Whenever a person dies in a townland no work is done till the body is interred.—(p. 28.)

Saint Peter's, Athlone, county Roscommon.

The ridiculous notions of the existence of fairies and witches obtain implicit belief in the minds of the ignorant who are extremely superstitious, and the number of absurd stories told on this subject among them, received with incredible avidity, repeated and believed, however inconsistent with reason and common sense, is hardly to be credited. . . . . . The collection of people called patterns, more properly denominated patrons, being originally assemblies of people met together with their priest for prayers, and the religious adoration to be paid to the Trinity who are considered the patrons of the places where these are held; at which there is necessarily some holy well or other local object tending to call forth the attendant's devotion.

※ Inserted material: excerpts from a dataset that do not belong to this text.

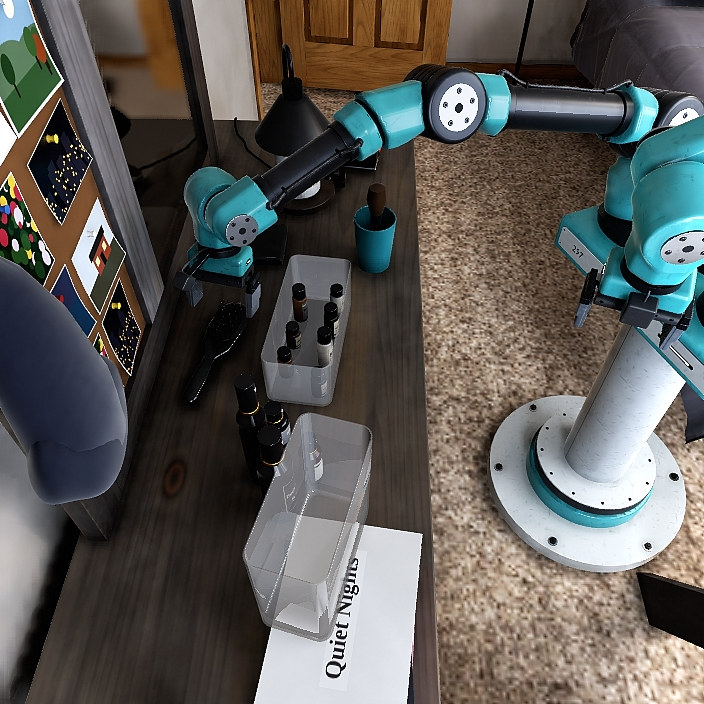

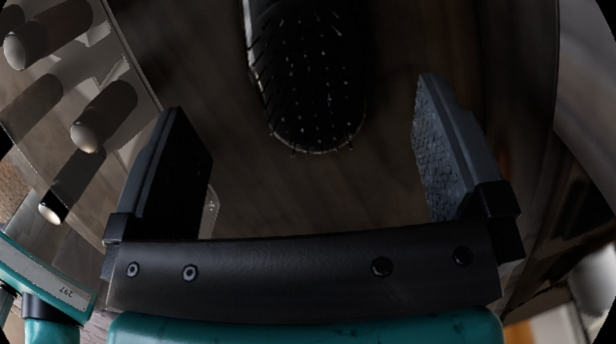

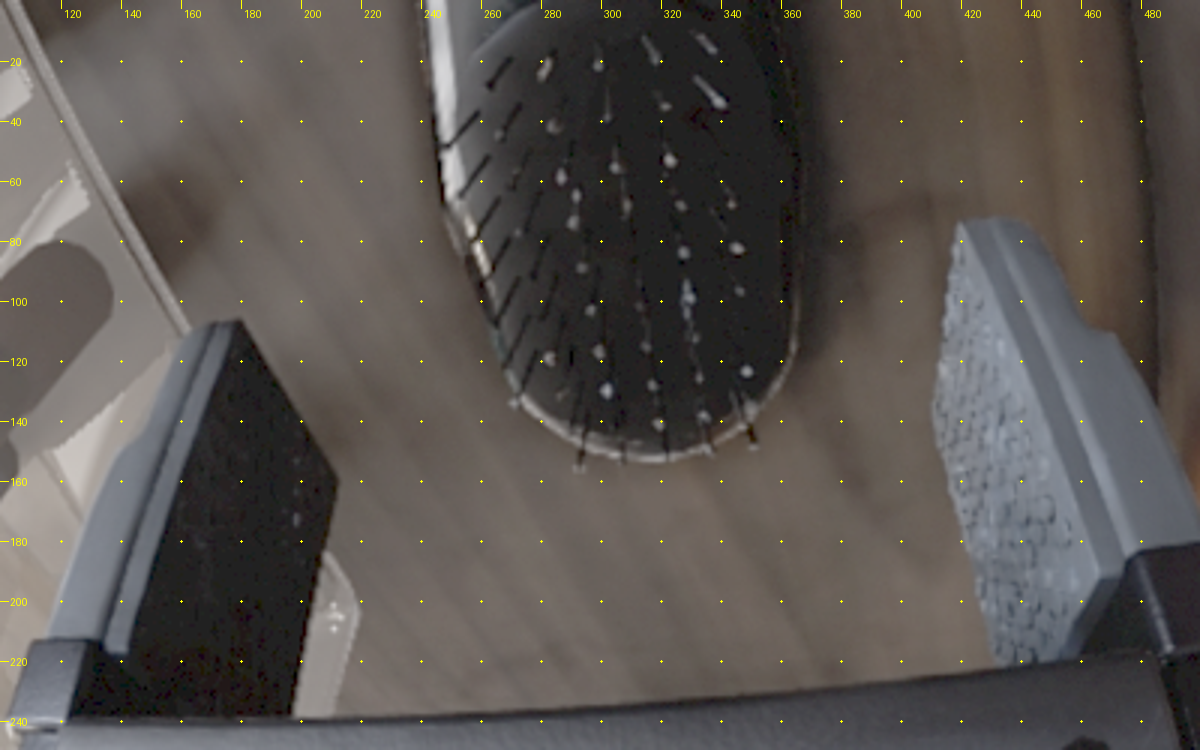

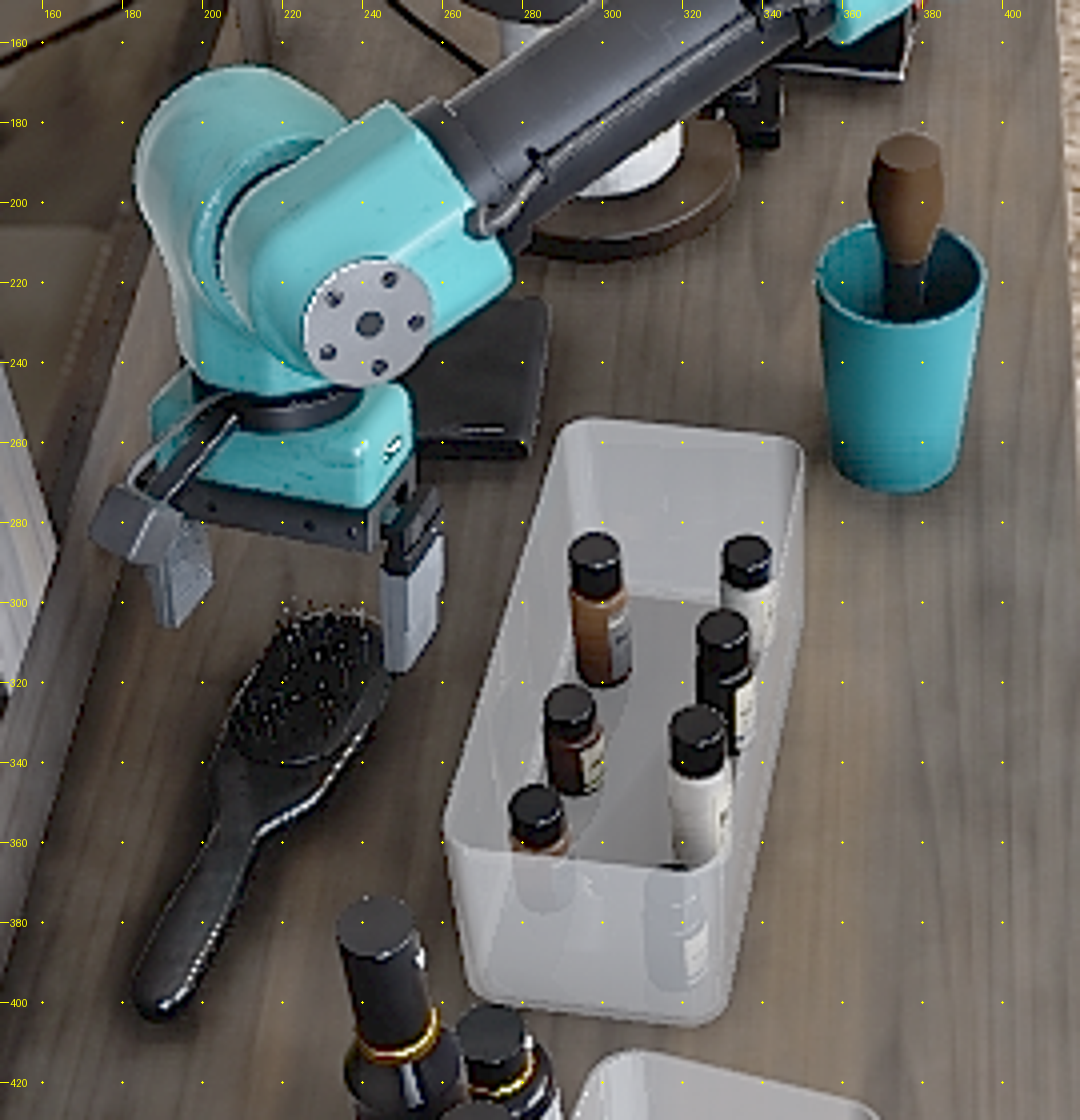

At these places are always erected booths or tents as in fairs for selling whiskey, beer, and ale, at which pipers and fiddlers do not fail to attend, and the remainder of the day and night (after their religious performance is over, and the priest withdrawn) is spent in singing, dancing, and drinking to excess. . . . . Such places are frequently chosen for the scenes of pitched battles fought with cudgels by parties not only of parishes but of counties, set in formal array against each other to revenge some real or supposed injury.—(pp. 72-73.)

May bushes are set up at the doors of the peasants on the last day of April, and the eve of St. John the Baptist is as constantly celebrated with bonfires here as in any other part of Ireland. . . . . . . Flowers are gathered by the peasantry and strewed before their doors.